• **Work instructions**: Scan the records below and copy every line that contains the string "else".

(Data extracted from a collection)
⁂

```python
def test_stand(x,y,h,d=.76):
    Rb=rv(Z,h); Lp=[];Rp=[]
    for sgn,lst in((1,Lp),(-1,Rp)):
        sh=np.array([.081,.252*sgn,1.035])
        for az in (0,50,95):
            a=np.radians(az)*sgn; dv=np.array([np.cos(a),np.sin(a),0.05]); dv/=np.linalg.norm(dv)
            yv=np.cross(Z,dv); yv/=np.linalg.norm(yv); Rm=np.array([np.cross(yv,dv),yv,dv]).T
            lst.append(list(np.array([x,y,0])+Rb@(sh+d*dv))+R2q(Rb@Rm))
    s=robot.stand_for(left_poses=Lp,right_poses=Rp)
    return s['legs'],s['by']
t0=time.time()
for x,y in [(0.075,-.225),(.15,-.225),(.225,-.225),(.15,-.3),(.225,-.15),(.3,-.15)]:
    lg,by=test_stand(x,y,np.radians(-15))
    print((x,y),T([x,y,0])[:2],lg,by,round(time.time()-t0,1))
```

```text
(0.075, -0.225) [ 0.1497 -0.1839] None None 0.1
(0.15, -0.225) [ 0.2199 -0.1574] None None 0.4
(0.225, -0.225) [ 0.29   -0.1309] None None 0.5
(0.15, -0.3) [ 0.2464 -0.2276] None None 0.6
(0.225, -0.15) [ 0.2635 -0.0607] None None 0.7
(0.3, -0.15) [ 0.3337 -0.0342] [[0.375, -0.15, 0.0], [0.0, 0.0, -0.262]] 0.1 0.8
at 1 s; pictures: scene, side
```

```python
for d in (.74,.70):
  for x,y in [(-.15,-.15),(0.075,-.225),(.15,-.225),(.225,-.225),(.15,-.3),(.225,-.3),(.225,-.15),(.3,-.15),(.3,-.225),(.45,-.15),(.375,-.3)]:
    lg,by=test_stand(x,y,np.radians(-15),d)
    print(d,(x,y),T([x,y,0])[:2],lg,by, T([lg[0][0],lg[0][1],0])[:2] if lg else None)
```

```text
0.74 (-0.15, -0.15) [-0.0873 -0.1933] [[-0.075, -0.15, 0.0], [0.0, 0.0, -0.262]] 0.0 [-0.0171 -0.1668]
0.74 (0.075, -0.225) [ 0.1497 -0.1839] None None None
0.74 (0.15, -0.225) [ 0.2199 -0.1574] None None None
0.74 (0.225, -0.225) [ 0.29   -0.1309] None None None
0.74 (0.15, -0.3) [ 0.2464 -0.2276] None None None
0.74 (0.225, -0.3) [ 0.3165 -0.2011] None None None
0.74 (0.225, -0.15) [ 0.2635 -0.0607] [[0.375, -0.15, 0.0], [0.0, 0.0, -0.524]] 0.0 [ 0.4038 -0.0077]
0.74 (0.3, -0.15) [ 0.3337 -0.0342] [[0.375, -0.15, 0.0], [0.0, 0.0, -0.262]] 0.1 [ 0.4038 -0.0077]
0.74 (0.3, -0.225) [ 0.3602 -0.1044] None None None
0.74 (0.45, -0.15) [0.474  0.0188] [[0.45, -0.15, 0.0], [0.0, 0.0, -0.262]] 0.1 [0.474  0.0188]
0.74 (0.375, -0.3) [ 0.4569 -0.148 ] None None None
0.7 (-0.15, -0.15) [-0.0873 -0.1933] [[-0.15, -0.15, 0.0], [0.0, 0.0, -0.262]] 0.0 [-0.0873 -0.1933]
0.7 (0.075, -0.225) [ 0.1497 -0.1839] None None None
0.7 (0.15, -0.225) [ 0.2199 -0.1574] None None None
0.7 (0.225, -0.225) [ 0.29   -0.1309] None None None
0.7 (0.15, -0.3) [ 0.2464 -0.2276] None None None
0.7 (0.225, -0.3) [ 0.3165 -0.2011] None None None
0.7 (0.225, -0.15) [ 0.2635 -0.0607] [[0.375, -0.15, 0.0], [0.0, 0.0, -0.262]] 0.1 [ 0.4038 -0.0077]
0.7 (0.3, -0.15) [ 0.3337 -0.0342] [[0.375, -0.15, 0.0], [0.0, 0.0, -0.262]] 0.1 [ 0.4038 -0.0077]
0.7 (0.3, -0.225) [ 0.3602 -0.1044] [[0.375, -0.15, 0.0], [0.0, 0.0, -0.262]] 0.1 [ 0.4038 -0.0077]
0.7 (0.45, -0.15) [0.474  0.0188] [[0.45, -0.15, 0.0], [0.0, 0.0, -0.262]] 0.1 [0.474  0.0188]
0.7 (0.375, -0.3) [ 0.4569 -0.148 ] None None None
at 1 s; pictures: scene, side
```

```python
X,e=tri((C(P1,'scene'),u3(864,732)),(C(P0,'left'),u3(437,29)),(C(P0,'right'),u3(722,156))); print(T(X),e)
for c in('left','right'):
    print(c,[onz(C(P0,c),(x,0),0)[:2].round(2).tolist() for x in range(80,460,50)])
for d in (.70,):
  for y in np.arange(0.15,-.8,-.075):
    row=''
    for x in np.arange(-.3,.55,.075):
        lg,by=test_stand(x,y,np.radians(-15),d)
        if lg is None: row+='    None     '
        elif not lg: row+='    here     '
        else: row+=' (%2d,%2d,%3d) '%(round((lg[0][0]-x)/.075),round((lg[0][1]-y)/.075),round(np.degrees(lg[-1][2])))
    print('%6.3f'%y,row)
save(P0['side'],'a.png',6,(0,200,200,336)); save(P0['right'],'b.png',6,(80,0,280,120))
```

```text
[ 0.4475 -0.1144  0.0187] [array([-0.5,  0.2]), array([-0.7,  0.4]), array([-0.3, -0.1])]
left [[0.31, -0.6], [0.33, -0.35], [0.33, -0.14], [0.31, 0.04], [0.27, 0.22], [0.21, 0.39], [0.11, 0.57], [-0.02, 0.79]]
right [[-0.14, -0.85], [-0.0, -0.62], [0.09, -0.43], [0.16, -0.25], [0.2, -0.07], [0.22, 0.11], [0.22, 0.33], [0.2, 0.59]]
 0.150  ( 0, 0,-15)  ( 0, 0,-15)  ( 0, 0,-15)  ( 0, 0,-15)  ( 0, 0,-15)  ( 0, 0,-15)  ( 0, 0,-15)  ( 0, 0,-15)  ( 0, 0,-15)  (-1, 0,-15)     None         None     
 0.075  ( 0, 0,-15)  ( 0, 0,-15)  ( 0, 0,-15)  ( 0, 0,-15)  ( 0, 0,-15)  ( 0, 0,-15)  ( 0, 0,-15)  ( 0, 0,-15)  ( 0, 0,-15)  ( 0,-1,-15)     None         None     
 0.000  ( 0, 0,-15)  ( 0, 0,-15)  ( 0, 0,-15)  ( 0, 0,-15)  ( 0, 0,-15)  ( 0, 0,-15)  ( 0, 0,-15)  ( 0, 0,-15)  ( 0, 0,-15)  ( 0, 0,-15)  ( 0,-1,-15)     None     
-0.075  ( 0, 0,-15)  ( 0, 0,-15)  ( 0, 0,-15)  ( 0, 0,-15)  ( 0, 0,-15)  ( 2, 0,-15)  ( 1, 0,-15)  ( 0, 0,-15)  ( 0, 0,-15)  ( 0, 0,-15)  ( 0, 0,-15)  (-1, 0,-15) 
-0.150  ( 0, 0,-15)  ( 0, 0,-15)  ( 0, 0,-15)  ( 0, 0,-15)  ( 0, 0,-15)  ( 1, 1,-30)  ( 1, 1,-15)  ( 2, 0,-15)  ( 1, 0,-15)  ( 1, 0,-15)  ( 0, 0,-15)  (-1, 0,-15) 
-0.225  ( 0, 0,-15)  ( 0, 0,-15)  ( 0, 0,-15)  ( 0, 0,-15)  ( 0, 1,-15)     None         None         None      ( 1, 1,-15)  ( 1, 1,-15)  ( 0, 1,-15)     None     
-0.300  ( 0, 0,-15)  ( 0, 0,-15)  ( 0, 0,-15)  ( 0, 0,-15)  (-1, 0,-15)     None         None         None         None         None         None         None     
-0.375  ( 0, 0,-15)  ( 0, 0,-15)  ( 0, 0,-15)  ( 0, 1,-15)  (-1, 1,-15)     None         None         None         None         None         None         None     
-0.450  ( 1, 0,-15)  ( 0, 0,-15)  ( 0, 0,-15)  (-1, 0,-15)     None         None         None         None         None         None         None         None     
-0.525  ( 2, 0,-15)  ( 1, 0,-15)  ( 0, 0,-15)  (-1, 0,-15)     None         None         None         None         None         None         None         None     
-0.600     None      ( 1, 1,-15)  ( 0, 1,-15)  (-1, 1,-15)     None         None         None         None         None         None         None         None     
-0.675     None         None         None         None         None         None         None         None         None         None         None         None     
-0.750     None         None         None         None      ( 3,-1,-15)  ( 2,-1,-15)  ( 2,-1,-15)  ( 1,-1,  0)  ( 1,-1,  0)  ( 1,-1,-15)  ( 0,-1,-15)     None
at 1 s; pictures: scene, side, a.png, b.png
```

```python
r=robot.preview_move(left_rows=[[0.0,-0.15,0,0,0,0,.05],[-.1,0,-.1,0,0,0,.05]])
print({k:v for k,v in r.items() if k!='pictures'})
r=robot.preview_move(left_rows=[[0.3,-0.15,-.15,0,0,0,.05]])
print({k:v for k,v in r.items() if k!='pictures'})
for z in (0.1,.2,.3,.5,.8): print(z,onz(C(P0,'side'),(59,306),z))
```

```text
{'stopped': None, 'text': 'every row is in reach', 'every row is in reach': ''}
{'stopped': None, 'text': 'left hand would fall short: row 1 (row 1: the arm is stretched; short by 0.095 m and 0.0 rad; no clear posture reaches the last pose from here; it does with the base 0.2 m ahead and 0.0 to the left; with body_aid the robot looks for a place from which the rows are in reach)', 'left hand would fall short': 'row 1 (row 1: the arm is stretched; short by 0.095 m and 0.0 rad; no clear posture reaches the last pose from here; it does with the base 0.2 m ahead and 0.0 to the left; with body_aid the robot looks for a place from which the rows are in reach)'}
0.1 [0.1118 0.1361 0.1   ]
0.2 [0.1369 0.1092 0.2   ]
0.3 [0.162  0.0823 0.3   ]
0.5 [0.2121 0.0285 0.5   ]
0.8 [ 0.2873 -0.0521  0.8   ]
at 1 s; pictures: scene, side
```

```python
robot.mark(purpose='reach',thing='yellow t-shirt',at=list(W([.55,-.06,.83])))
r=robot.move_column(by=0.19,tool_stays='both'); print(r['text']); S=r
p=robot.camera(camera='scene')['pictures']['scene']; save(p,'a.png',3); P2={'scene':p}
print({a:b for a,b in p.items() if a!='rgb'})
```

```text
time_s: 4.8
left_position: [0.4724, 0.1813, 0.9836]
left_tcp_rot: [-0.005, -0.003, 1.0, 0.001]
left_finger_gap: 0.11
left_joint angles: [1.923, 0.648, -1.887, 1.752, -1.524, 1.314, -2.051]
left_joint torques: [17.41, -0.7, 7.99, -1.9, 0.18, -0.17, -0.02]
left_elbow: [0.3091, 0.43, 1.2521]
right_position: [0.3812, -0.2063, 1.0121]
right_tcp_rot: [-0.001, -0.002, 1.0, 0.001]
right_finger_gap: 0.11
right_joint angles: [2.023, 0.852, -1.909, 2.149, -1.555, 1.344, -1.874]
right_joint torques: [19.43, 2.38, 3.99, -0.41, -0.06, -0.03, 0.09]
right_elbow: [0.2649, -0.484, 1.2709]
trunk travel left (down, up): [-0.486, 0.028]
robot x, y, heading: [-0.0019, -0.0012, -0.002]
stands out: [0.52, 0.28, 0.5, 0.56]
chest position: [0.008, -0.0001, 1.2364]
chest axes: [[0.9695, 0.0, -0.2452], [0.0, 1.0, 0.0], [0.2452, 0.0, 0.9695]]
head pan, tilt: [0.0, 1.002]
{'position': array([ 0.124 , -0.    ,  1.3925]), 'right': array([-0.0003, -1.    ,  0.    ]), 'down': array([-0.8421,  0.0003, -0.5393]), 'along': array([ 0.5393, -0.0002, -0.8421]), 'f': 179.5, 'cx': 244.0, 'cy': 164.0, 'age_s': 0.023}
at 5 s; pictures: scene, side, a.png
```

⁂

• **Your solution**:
    print(d,(x,y),T([x,y,0])[:2],lg,by, T([lg[0][0],lg[0][1],0])[:2] if lg else None)
        else: row+=' (%2d,%2d,%3d) '%(round((lg[0][0]-x)/.075),round((lg[0][1]-y)/.075),round(np.degrees(lg[-1][2])))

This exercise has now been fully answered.